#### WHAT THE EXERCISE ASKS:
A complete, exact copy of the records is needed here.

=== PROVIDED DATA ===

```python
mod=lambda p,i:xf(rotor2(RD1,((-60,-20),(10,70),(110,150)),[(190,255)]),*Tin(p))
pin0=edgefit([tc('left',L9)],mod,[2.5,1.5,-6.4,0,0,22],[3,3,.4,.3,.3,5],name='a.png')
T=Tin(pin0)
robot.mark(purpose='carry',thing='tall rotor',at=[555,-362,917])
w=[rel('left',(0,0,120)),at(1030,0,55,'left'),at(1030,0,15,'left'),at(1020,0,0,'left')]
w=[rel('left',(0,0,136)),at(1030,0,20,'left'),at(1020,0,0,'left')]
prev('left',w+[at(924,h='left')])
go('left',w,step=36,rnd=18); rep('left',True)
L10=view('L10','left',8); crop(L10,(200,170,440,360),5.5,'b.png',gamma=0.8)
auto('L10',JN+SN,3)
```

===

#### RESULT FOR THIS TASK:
```python
mod=lambda p,i:xf(rotor2(RD1,((-60,-20),(10,70),(110,150)),[(190,255)]),*Tin(p))
pin0=edgefit([tc('left',L9)],mod,[2.5,1.5,-6.4,0,0,22],[3,3,.4,.3,.3,5],name='a.png')
T=Tin(pin0)
robot.mark(purpose='carry',thing='tall rotor',at=[555,-362,917])
w=[rel('left',(0,0,120)),at(1030,0,55,'left'),at(1030,0,15,'left'),at(1020,0,0,'left')]
w=[rel('left',(0,0,136)),at(1030,0,20,'left'),at(1020,0,0,'left')]
prev('left',w+[at(924,h='left')])
go('left',w,step=36,rnd=18); rep('left',True)
L10=view('L10','left',8); crop(L10,(200,170,440,360),5.5,'b.png',gamma=0.8)
auto('L10',JN+SN,3)
```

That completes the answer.